On beş gündür seccade ile yatıp seccade ile kalkıyoruz!
Görülen o ki, 14 Mayıs Pazar gününe kadar da yatıp kalkmaya devam edeceğiz!
Eee, boş yere dememişler “denize düşen yılana sarılır” diye.
Erdoğan’da seccadeye sarıldı!
Çaresizlik mi yoksa tükenmişlik sendromu mu dersiniz inanın bilmiyorum.
Varın teşhisi siz koyun!
Bildiğim,1 kg etin 400 TL, 1 kg kıymanın 340 TL,1 kg soğanın 30 TL, 1 Doların 19 TL, 1 Euro 21 TL olduğudur.
Lakin iktidar kanadının umurunda değil.
Tam uçacağız derken uçan Türkiye değil, enflasyon oldu.
Ekonomi,eğitim, sağlık,siyaset,adalet, güvenlik gibi memleket meselelerinin hangisine el atsanız elinizde kalıyor!
Her biri sanki birer önemsiz iş kazası!
Hiç mi önemli olan bir şey yok.
Olmaz mı?
Mesela Kılıçdaroğlu, seccadeye ayak basarak dini değerlere nasıl saygıda kusur eder!
Kırk yıldır siyaseti yakından takip ederim.

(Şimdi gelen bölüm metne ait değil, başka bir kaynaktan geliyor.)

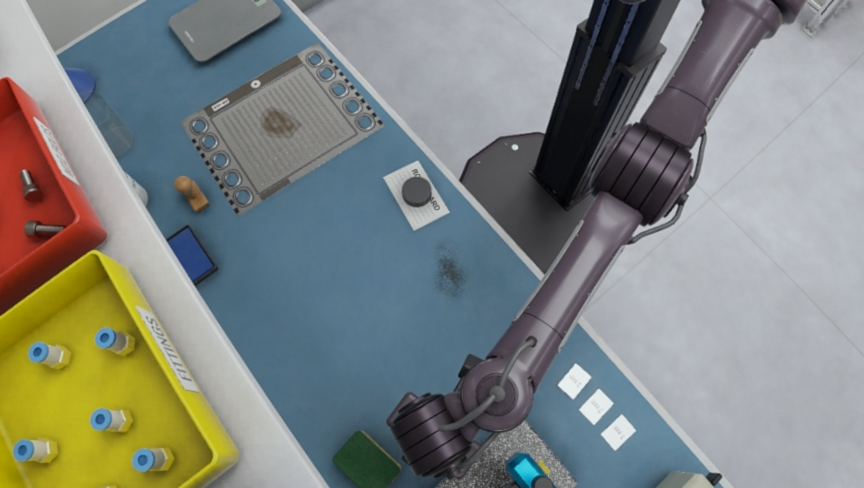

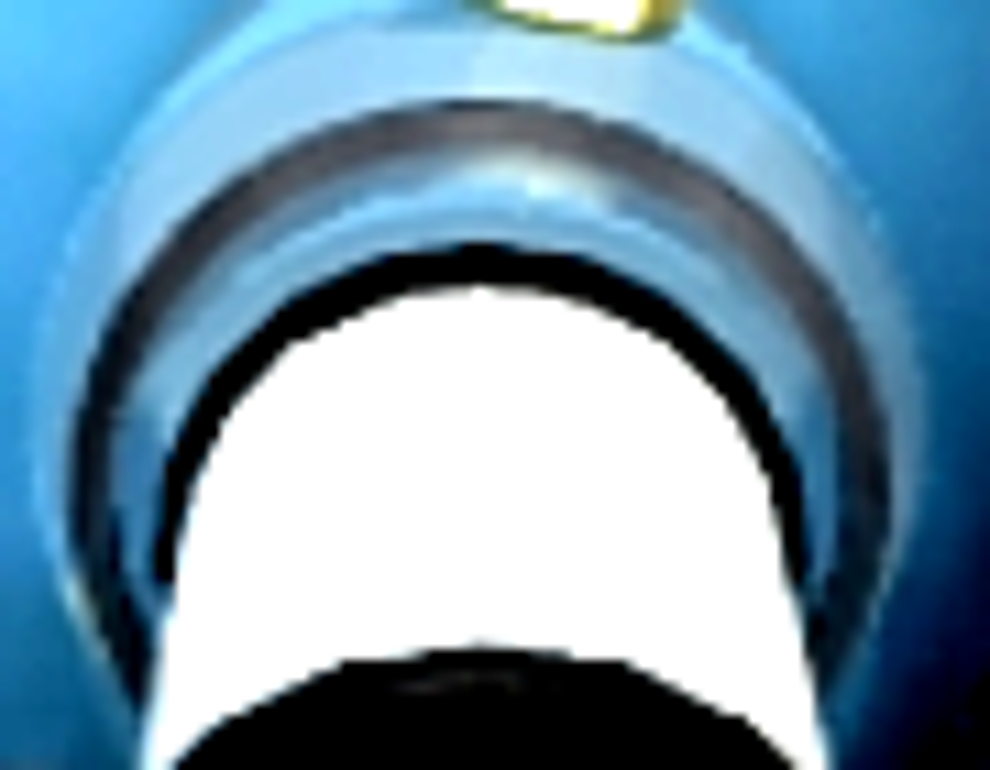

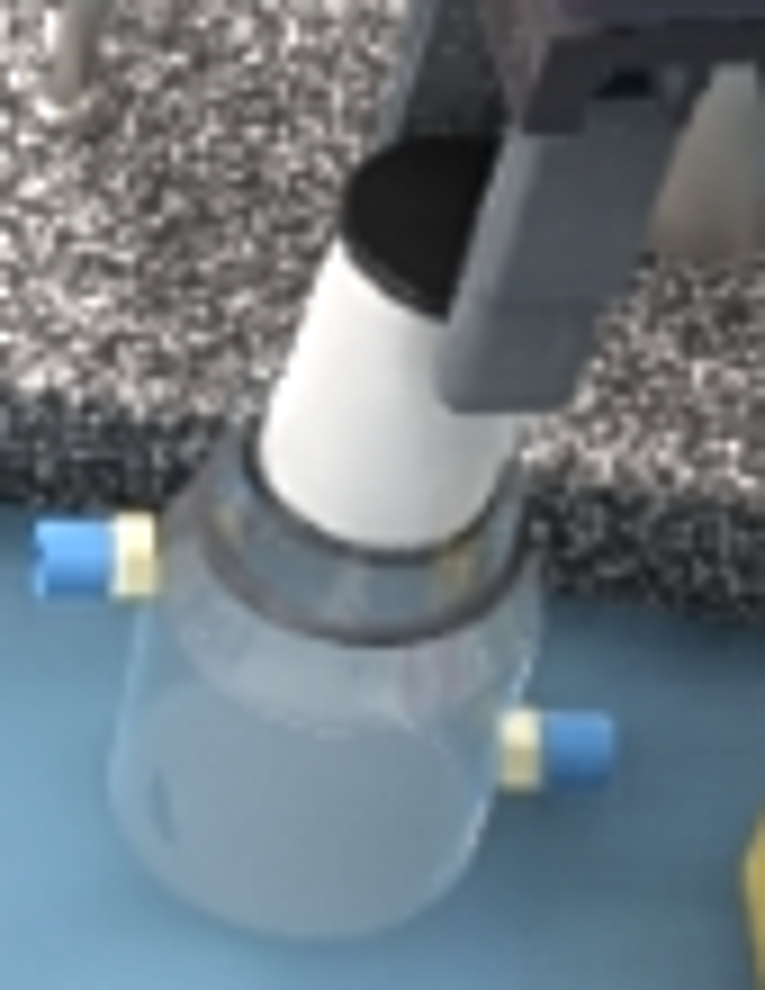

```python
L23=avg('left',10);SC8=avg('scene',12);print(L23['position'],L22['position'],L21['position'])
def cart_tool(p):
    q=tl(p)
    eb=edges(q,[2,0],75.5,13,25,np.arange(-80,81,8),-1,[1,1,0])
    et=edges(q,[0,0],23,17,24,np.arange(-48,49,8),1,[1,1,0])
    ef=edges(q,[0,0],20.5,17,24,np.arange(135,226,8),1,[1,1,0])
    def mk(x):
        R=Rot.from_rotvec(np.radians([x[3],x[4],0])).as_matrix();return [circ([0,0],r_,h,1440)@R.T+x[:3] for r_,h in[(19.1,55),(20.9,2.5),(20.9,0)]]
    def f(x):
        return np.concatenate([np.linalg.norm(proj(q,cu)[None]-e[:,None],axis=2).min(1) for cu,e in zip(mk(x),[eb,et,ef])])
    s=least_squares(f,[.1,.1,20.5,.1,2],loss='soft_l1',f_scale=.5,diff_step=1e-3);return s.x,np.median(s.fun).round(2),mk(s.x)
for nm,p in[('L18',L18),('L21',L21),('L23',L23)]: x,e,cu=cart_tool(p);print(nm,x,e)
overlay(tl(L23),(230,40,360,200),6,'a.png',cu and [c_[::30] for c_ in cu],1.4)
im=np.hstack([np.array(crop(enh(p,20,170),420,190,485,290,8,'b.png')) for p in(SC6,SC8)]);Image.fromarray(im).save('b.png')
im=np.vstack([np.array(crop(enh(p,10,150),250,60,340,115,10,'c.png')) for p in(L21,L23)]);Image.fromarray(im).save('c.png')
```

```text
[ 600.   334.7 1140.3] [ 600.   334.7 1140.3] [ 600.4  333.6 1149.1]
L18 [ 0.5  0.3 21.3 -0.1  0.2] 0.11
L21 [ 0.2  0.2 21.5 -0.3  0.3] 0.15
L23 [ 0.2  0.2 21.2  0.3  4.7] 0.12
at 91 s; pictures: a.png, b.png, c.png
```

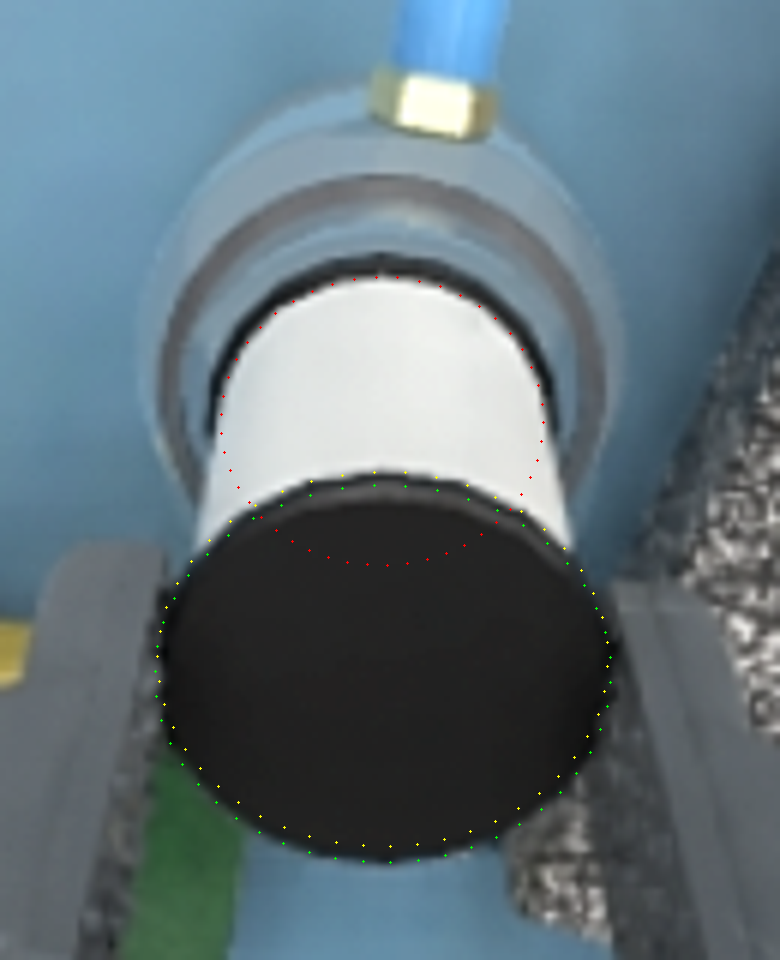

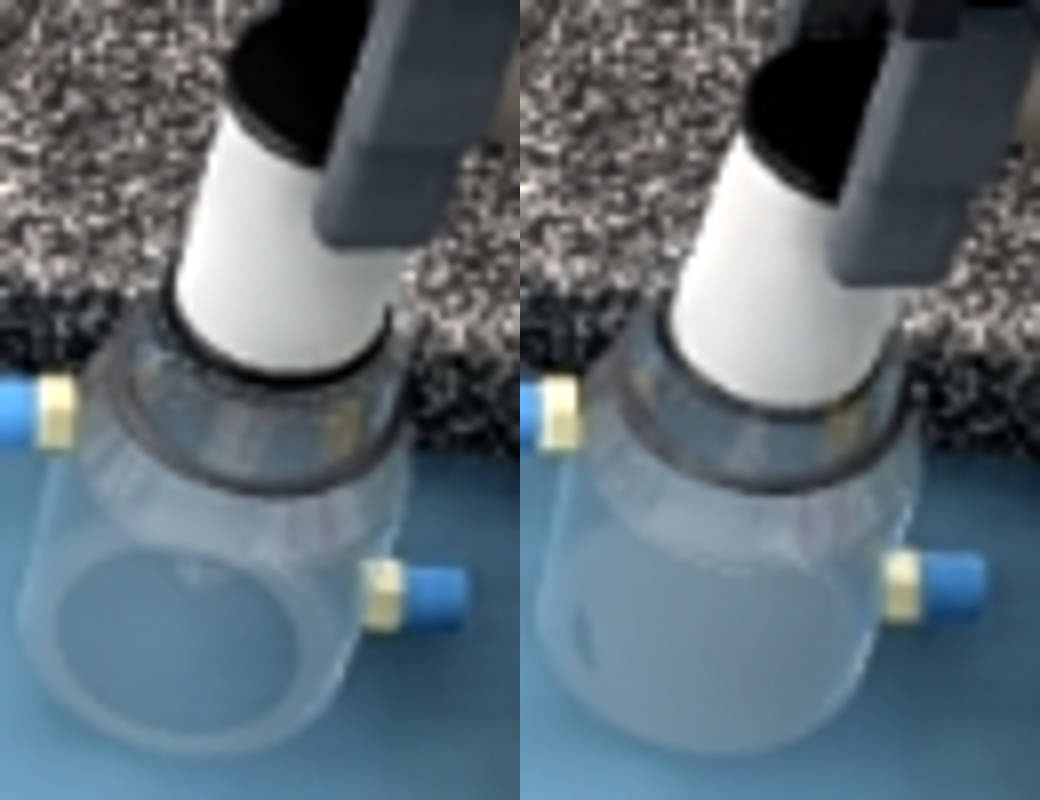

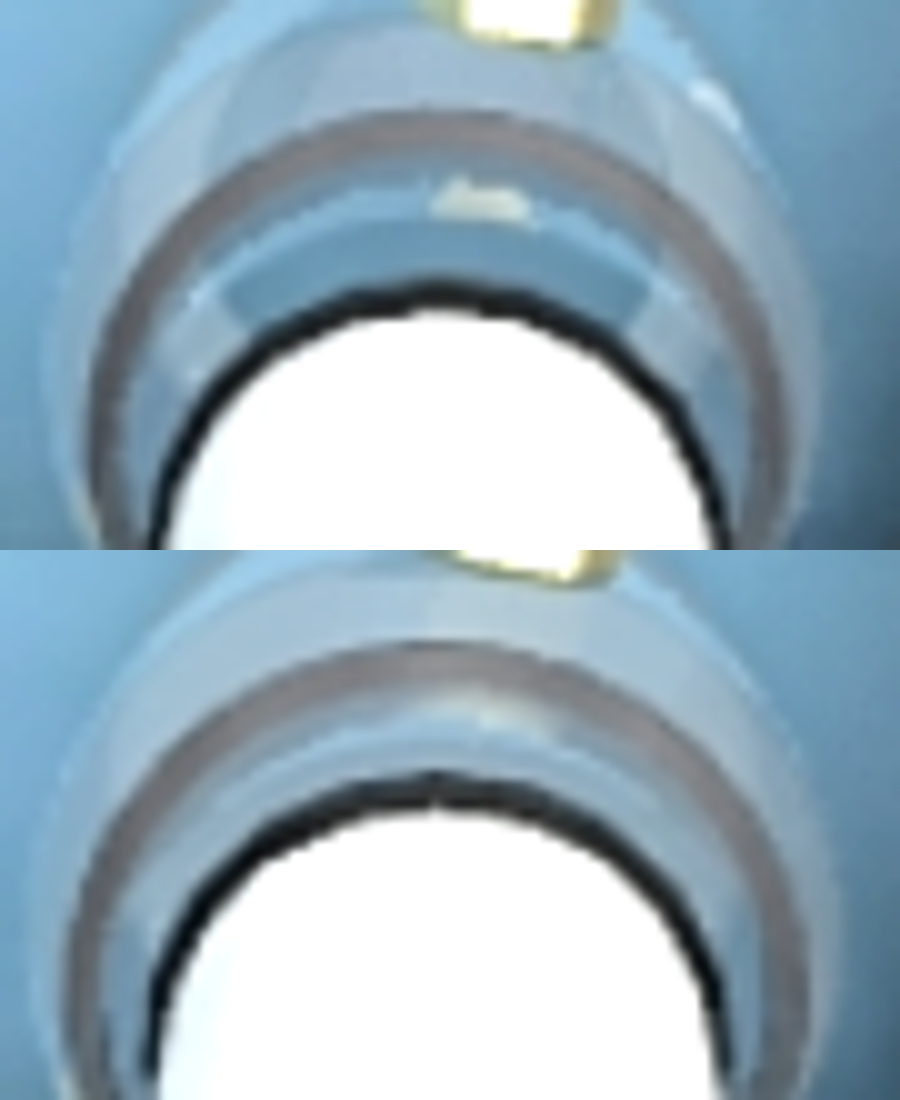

Bu kadar sığ ve bir o kadar da iftiralarla dolu bir iktidar dönemine şahit olmadım.
Hele bir düşünün!
%99’müslüman olan bir ülke de bir cumhurbaşkanı adayı seccadeye neden ayak basar?
Ne kazandırır kendisine?
Zaten en sade temiz kalbi duyguyla tüm Müslümanlardan özür dilemedi mi, diledi.
Ama dert başka! Siz kasıt aramaya, seccade üzerinden algı yaratmaya devam edin!
Oysa seçmen her şeyin farkın da.
Çaresizliğin ve tükenmişliğin ifadesi olduğunu çok iyi biliyor.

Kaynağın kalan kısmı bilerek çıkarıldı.